No, I said that claiming a transcendental source of morality upholds ethical nihilism. Quite different. By placing the source of ethics outside the perceivable world, you lose access to any criteria that allow you to differentiate ethical from unethical behaviour. If personal revelation and scripture are possible sources of partial ethical guidelines, you have no criteria to judge different personal views or different scriptures on an ethical basis. Only God knows - and you have in practice denied human capacity to have a reason to believe our moral judgements are right in any respect. All the answers to this problem beg the question by applying certain 'obvious' moral characteristics to god - however, in this world view 'God is good' ceases to be descriptive, and becomes emptily tautologous.

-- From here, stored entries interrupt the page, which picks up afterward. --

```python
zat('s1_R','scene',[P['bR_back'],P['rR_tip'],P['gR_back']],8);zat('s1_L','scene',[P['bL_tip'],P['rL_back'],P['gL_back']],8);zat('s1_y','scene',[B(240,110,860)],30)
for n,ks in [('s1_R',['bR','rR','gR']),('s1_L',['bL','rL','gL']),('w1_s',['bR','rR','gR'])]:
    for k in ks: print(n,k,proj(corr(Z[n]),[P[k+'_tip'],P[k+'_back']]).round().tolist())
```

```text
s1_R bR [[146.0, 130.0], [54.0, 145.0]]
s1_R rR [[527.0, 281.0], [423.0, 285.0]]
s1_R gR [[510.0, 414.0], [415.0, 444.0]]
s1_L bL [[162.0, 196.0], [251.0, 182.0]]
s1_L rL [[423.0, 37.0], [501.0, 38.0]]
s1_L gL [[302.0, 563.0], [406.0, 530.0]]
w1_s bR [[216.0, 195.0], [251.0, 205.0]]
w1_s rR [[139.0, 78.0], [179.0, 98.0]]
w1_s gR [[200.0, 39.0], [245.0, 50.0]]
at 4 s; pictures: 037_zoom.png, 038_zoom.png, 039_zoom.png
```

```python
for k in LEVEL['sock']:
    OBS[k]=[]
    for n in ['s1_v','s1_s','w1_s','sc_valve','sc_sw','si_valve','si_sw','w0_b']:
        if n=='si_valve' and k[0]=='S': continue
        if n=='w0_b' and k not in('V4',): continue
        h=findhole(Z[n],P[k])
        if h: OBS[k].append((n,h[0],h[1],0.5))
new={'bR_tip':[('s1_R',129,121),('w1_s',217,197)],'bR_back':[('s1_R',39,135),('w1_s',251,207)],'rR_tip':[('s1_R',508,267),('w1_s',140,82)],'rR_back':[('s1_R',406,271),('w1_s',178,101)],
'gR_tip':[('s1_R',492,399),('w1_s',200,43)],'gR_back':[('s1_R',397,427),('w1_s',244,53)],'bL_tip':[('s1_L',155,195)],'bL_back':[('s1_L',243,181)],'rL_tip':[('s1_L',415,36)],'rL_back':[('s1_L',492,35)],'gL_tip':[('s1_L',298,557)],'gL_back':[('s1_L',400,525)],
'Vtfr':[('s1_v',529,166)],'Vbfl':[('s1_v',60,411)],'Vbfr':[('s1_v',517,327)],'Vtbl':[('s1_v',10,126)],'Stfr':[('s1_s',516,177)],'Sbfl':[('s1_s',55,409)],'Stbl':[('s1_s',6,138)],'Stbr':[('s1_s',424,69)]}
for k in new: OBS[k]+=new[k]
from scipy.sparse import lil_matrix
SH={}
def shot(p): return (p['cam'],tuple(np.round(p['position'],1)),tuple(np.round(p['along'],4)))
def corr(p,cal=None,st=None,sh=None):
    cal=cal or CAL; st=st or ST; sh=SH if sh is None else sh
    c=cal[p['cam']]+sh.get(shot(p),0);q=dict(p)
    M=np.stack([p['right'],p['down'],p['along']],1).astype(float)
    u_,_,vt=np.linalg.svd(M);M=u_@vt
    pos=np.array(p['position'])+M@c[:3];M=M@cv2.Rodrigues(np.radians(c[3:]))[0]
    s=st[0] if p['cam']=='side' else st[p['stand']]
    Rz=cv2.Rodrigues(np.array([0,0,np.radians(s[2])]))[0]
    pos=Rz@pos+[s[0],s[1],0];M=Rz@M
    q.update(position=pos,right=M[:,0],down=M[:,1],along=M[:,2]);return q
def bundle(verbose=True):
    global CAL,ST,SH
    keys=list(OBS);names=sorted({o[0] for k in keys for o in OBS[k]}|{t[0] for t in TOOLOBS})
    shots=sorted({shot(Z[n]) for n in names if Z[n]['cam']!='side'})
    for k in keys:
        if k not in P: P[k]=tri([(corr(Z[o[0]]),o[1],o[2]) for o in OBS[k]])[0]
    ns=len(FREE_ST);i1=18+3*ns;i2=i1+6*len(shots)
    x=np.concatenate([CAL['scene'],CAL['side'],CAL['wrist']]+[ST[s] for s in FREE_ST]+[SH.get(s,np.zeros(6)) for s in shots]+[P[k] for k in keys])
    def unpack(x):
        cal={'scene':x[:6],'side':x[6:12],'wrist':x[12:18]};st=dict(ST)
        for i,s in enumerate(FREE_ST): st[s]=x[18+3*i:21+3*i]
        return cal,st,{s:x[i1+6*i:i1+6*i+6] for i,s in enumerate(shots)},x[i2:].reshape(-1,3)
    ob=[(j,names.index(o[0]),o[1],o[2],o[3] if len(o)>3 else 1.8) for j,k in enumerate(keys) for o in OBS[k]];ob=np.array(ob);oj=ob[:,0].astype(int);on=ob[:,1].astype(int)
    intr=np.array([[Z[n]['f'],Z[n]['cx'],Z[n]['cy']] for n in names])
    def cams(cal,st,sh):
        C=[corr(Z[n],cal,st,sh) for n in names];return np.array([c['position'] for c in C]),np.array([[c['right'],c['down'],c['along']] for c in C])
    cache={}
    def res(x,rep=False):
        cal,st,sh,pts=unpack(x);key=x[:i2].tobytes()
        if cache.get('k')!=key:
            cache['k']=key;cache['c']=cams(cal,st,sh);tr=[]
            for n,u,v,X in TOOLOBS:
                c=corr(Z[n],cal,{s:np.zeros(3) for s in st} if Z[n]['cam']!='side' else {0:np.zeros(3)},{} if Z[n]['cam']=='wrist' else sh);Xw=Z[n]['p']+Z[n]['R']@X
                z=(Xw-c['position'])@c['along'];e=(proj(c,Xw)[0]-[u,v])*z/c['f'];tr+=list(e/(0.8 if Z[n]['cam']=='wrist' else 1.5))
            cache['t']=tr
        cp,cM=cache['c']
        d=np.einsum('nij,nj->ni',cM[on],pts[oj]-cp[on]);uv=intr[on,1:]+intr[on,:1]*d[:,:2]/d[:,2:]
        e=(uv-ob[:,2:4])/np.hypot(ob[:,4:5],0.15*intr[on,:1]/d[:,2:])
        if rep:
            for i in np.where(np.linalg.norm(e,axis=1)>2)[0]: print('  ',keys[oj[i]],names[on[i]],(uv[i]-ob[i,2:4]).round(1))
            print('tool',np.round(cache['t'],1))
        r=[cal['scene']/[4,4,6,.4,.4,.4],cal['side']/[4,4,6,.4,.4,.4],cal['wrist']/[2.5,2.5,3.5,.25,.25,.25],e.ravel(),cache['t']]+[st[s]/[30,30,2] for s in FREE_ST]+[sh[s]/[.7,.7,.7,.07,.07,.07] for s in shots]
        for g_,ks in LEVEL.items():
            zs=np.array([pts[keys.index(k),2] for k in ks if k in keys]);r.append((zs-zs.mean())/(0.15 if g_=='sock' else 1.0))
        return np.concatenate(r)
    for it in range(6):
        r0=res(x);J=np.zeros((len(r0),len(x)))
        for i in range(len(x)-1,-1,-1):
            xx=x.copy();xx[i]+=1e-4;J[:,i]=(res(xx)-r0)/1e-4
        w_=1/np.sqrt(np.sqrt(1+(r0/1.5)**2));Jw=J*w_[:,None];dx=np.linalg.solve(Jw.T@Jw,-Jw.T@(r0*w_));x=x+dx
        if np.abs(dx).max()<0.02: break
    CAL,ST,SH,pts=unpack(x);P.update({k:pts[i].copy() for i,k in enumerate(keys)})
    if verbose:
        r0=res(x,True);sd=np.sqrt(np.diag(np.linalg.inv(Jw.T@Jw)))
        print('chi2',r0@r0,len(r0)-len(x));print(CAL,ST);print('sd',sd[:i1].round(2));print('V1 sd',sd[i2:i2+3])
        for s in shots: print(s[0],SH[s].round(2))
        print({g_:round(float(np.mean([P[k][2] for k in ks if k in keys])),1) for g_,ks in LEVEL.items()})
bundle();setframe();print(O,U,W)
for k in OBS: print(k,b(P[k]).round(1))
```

I think you are raising a false dilemma here -- either morality is based on the perceivable world, or it is based on revelation and scriptures. I wasn't thinking of revelation and scriptures as the basis of moral knowledge -- to me, it is fairly obvious that they are non-candidates for this role. I think this basis is 'intuition' -- a non-sensorial access to another dimension of reality. (Spelled out, it sounds like something out of Star Wars smiling face -- but it is quite correct, in my opinion).

Moral intuition is not infallible (just as vision isn't infallible), but it allows us to identify moral tenets as true or false. This intuition is present in all human beings (including psychopaths -- which are merely unable to use it due to 'brain malfunctioning', just as blind people have eyes but can't use them; please note, though, that I'm talking about psychopaths in the strict sense, not about sane people who do evil things).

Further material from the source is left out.